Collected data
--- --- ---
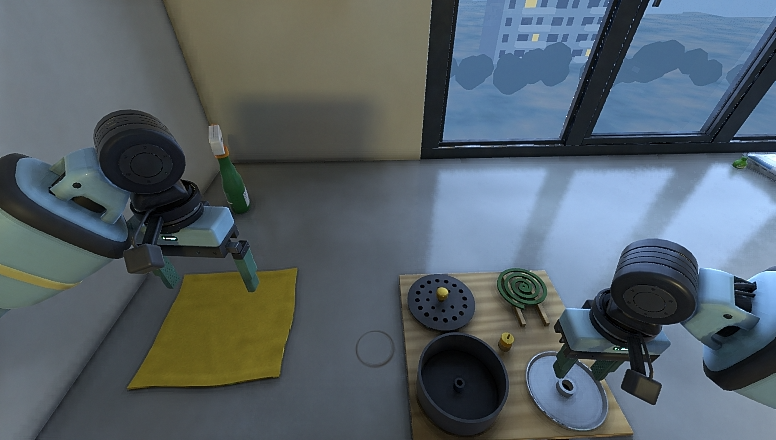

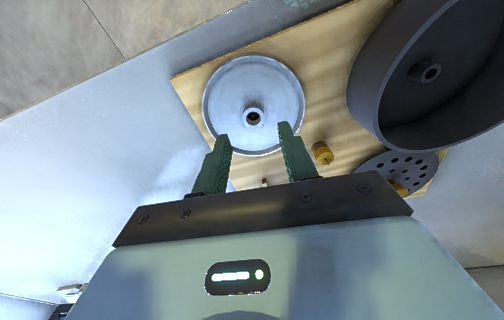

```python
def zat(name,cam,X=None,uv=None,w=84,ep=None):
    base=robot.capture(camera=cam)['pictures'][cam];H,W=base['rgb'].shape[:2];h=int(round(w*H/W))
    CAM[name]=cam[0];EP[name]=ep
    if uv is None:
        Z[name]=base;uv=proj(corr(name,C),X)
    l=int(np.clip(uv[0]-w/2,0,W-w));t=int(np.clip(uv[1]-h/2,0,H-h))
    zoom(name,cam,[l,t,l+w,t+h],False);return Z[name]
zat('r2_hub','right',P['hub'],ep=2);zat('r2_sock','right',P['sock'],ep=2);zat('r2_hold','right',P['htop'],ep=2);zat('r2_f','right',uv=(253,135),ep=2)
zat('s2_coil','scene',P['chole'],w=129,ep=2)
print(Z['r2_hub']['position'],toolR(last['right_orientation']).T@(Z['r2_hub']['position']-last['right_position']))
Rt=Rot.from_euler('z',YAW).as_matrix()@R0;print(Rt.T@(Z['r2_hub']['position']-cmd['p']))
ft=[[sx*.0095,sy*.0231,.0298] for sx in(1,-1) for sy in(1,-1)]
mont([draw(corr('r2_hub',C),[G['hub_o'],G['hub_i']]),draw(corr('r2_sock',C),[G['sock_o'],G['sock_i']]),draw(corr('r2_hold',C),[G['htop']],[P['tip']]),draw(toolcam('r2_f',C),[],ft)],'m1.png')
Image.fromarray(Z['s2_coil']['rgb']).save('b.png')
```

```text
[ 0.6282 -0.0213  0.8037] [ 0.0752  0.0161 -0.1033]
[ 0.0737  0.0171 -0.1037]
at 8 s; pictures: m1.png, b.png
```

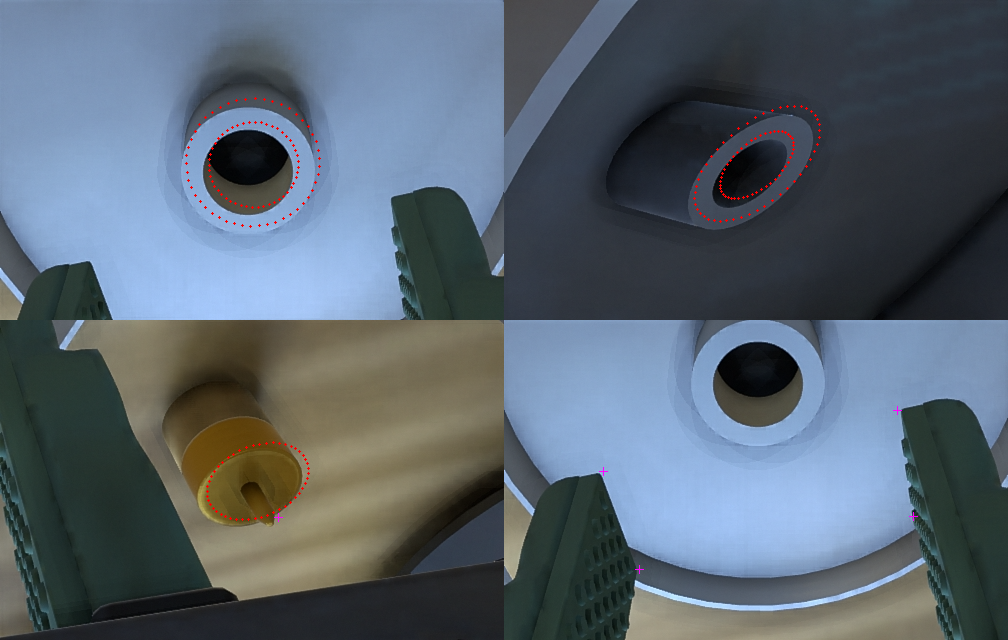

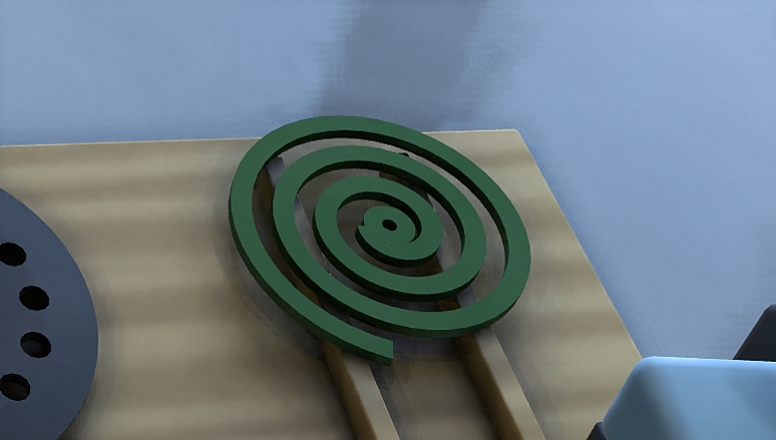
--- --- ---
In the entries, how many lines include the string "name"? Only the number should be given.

4